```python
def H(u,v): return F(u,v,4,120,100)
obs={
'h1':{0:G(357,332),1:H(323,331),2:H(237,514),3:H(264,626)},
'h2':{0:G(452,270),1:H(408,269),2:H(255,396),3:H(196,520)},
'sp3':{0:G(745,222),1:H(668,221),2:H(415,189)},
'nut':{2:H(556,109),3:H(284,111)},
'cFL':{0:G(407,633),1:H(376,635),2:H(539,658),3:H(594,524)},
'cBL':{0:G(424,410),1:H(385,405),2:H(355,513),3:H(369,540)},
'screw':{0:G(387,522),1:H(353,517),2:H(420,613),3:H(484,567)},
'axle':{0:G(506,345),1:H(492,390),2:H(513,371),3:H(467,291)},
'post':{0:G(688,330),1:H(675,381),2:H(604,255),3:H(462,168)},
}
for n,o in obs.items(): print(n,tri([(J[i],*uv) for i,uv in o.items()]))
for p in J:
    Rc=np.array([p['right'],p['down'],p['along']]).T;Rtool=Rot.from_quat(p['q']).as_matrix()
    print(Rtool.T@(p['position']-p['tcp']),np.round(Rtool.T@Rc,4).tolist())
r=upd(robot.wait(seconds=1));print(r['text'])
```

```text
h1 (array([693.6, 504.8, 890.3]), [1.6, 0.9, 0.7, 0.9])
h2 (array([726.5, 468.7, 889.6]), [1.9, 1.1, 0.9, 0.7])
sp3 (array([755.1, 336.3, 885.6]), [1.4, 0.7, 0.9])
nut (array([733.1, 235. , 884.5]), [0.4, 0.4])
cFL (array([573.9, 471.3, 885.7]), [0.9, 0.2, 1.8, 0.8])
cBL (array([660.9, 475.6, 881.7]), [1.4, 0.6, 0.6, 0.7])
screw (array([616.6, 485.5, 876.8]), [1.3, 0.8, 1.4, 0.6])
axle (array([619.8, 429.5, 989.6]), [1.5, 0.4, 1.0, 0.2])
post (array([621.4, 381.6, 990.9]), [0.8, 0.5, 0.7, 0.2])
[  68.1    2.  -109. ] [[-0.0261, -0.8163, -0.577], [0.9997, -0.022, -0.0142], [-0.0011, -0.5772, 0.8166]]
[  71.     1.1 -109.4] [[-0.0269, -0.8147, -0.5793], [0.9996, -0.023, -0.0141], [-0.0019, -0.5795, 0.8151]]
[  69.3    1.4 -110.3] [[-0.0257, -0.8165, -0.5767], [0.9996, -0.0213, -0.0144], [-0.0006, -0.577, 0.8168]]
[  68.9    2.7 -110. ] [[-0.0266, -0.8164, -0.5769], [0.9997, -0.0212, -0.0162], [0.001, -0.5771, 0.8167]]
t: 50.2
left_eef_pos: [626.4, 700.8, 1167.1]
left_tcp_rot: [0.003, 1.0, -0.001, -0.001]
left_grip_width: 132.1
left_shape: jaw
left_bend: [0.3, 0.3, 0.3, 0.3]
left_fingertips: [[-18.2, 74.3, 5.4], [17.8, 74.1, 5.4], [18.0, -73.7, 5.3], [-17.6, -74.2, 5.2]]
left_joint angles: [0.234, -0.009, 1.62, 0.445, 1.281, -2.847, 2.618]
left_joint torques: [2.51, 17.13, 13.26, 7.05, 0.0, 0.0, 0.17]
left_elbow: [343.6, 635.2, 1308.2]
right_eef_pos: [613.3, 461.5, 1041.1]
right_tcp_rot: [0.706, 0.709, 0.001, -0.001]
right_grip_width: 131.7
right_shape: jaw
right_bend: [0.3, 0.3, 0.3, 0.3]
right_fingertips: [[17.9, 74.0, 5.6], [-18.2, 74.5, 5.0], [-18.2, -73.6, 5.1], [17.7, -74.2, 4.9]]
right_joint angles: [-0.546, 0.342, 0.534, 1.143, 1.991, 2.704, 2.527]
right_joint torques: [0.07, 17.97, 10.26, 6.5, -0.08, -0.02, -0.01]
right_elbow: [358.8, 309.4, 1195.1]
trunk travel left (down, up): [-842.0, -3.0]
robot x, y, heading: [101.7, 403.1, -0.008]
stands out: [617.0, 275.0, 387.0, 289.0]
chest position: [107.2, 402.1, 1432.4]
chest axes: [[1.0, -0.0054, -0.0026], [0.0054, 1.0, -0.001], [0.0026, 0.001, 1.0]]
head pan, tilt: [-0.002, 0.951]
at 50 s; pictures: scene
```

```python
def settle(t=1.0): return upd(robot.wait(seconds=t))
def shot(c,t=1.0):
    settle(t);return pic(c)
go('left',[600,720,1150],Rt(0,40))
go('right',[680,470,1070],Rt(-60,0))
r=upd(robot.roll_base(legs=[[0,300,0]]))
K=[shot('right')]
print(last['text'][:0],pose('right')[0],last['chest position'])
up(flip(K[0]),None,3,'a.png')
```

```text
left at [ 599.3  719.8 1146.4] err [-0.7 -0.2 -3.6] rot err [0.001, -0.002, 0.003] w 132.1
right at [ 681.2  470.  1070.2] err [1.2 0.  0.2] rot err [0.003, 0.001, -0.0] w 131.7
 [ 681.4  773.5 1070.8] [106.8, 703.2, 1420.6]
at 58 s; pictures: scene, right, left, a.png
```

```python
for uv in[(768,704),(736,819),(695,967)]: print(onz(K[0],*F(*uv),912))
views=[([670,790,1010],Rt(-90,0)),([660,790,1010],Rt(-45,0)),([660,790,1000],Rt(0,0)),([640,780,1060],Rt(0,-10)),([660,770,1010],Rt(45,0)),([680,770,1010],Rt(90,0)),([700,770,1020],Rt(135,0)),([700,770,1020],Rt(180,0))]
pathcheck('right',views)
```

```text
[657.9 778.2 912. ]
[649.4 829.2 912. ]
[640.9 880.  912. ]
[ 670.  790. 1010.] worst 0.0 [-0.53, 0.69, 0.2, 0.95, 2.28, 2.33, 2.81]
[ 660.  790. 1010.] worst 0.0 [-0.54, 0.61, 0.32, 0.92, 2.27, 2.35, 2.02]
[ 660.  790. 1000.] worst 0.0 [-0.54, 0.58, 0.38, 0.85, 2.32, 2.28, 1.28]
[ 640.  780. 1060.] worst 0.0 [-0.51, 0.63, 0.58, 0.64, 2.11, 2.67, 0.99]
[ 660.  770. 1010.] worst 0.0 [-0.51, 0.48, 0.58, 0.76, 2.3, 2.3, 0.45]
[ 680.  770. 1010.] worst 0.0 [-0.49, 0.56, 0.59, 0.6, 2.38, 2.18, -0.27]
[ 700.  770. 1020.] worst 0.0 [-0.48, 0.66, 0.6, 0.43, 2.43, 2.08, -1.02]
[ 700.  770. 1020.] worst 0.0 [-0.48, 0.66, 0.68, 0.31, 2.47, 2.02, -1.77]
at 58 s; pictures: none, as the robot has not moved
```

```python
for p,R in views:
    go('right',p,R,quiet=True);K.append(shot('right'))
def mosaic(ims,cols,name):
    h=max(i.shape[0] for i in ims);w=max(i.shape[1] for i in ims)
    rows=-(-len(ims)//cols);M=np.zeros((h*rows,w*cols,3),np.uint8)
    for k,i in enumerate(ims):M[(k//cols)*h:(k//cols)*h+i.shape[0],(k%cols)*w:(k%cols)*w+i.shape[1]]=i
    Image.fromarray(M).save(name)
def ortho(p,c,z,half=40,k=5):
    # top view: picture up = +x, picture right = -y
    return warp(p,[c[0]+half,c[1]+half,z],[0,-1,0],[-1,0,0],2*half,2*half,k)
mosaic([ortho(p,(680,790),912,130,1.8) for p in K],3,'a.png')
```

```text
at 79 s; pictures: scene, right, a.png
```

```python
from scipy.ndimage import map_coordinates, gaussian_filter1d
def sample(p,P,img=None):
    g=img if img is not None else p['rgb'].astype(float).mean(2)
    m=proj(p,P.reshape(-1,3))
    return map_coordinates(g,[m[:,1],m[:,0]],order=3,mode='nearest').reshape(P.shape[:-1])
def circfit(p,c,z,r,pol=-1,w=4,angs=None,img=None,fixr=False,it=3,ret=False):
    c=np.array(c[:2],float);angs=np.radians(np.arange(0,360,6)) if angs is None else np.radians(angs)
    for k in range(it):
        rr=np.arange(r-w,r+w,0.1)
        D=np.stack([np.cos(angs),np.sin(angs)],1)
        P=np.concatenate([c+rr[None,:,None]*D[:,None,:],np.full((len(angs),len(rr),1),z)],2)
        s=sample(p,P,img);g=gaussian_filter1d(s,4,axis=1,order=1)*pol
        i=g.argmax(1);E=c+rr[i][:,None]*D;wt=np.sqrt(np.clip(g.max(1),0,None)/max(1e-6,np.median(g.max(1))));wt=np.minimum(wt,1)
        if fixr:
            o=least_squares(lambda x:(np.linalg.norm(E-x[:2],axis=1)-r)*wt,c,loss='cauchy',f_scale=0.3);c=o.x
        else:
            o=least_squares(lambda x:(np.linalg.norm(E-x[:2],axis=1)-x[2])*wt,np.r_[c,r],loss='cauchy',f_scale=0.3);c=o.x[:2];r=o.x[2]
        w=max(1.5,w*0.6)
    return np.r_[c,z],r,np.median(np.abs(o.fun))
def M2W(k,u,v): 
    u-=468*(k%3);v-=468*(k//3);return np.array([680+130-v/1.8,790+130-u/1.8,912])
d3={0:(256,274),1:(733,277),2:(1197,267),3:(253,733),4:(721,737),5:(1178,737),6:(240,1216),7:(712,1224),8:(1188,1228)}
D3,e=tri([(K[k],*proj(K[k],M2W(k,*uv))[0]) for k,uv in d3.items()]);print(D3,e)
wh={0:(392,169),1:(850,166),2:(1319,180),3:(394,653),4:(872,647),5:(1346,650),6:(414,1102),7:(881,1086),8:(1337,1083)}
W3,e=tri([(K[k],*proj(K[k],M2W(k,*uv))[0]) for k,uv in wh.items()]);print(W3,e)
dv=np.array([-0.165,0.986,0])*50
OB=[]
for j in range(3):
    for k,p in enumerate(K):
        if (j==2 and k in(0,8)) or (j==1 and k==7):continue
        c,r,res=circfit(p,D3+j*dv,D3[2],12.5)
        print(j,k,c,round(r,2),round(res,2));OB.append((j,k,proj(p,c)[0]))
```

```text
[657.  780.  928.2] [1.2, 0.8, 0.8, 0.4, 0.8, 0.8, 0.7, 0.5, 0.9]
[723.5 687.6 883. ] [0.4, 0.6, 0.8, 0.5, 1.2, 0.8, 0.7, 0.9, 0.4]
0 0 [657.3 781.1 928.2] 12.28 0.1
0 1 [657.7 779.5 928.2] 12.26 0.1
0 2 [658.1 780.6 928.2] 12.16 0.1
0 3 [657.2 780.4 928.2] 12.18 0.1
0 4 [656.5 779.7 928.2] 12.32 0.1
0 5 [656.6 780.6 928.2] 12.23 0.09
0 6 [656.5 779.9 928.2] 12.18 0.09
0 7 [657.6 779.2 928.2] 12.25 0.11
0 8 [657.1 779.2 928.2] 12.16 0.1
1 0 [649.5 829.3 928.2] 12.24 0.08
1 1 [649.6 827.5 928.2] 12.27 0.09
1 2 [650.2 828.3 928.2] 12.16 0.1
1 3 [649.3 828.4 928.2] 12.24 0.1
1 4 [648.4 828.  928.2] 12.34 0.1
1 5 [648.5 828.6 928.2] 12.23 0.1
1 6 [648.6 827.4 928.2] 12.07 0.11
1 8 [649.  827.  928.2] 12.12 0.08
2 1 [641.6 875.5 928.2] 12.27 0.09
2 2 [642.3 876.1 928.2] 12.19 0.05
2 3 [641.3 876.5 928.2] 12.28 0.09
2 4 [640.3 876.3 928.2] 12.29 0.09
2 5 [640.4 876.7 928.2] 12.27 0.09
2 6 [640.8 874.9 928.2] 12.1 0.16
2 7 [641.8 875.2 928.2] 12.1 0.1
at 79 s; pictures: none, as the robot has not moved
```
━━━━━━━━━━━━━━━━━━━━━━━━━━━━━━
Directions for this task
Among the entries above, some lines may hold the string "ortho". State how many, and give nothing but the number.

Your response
2